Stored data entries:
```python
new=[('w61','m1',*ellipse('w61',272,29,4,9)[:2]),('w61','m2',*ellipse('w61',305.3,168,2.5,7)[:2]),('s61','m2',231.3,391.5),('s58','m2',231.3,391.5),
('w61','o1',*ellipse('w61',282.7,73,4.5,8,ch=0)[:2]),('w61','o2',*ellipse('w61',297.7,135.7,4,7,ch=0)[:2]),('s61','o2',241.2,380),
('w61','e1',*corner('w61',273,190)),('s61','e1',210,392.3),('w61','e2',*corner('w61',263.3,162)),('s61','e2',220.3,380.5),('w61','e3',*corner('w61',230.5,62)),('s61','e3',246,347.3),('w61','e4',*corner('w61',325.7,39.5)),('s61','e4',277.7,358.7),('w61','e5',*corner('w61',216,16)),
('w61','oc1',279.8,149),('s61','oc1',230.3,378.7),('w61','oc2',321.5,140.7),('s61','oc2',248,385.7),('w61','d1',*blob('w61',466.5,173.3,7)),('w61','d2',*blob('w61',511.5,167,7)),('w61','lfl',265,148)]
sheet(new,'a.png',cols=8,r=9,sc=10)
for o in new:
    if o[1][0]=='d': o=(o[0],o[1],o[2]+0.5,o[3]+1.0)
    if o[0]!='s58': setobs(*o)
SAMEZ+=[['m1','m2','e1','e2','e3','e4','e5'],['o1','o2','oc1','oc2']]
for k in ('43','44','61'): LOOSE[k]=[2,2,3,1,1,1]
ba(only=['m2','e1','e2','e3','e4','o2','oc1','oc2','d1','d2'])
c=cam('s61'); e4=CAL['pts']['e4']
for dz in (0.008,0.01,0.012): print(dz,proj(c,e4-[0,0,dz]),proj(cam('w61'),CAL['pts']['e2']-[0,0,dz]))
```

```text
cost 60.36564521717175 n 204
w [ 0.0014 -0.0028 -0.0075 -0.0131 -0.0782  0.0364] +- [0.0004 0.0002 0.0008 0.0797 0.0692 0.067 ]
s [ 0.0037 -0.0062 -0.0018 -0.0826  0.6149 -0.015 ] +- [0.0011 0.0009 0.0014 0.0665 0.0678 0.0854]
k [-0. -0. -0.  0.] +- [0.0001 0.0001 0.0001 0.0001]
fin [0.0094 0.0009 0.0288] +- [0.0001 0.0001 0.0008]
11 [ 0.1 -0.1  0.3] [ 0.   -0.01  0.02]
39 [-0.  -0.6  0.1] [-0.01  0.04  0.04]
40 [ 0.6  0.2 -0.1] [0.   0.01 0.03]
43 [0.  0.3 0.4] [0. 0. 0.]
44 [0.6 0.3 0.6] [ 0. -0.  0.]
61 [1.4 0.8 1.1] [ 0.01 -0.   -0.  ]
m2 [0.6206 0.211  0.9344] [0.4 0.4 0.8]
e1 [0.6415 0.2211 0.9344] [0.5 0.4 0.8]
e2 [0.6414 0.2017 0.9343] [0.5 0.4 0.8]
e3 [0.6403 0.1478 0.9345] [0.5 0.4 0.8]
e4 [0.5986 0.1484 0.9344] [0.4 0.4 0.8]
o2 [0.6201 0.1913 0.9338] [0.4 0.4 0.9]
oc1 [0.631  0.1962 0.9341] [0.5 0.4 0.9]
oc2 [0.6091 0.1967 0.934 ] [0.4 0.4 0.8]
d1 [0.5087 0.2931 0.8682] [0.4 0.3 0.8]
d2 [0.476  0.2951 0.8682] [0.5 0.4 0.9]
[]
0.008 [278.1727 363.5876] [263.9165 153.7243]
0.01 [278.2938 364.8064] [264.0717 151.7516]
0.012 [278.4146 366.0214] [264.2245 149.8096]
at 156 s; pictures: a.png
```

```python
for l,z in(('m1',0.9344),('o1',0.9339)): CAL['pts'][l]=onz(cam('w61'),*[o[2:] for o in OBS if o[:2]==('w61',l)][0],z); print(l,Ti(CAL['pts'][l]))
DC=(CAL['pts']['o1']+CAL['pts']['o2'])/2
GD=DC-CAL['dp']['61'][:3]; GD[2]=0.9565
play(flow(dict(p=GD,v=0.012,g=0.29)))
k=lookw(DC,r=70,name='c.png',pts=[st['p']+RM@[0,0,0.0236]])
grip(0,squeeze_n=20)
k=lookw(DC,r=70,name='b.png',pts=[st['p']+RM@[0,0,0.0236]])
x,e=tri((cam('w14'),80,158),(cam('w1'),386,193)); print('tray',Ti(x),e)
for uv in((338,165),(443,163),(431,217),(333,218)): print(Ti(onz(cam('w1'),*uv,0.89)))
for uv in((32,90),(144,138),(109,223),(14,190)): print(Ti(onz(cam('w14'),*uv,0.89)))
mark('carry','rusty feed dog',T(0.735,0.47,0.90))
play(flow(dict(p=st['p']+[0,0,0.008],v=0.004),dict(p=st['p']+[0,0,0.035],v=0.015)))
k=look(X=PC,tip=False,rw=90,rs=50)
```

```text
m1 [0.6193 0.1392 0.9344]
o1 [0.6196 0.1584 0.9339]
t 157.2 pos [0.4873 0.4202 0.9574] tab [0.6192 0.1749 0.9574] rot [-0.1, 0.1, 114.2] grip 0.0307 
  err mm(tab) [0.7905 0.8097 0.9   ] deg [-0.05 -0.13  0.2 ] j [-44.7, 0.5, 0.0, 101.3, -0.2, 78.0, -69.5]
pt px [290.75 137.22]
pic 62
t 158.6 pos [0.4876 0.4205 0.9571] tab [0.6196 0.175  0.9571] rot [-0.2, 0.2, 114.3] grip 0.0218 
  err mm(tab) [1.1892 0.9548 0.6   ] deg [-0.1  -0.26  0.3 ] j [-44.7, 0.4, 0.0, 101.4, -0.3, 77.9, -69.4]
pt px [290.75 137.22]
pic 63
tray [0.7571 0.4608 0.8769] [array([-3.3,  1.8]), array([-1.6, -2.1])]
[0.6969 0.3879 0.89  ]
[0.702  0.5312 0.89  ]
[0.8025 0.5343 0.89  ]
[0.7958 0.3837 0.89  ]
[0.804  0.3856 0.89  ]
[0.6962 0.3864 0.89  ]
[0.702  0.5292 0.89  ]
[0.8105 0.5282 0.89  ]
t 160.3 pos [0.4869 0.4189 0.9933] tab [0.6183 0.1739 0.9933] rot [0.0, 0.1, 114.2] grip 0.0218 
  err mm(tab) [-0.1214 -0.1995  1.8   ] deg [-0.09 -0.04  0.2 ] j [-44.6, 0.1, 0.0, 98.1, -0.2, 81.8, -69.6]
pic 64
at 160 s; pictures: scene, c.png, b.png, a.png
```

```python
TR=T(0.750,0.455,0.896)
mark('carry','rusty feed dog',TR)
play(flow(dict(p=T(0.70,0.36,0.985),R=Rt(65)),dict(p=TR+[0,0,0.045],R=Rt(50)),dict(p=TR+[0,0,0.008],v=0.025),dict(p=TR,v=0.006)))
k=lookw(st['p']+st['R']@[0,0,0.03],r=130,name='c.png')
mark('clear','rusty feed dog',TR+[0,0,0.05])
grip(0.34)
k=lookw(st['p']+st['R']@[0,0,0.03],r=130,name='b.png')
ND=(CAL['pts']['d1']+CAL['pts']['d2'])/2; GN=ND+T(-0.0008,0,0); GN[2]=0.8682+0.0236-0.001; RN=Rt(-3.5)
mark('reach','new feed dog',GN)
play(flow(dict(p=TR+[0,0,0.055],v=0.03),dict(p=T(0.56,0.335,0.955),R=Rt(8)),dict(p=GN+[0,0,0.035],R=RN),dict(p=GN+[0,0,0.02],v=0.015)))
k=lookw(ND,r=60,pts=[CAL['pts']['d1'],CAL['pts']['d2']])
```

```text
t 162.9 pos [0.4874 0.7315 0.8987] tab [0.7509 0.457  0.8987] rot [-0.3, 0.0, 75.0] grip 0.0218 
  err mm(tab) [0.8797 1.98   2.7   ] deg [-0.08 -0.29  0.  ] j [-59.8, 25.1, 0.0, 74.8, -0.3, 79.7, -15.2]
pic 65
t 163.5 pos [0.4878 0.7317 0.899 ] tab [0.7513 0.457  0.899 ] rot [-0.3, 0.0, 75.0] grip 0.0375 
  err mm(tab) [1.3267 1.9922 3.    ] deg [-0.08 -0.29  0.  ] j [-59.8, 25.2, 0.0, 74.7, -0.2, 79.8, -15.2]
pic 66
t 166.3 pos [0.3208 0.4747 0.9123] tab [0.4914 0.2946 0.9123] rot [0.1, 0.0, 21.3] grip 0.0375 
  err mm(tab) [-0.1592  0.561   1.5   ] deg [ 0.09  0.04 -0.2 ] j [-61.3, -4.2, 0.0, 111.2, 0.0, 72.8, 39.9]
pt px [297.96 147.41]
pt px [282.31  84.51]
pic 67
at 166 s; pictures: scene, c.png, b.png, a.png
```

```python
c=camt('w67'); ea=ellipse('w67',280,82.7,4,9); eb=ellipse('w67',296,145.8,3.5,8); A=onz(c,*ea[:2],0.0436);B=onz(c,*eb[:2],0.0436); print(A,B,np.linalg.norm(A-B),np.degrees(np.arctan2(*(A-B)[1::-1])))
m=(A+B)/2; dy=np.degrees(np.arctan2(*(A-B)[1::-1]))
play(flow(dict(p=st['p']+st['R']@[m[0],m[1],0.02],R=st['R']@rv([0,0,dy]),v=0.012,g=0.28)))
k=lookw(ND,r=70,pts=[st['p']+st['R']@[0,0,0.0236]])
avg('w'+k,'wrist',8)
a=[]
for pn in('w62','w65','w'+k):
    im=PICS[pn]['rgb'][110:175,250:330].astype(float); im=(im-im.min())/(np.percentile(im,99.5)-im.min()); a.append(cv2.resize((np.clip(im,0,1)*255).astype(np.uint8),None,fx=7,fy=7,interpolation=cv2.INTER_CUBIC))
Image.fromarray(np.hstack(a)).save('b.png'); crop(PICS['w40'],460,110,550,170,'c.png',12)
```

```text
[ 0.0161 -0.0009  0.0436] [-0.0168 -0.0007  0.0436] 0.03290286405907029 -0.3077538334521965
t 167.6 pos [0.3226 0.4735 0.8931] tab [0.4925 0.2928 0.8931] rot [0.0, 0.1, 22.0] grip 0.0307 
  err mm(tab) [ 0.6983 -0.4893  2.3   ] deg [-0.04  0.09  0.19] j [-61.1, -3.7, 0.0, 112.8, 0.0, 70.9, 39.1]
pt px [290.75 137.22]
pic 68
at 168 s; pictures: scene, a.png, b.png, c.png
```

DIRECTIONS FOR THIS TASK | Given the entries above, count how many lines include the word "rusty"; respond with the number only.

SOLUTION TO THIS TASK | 3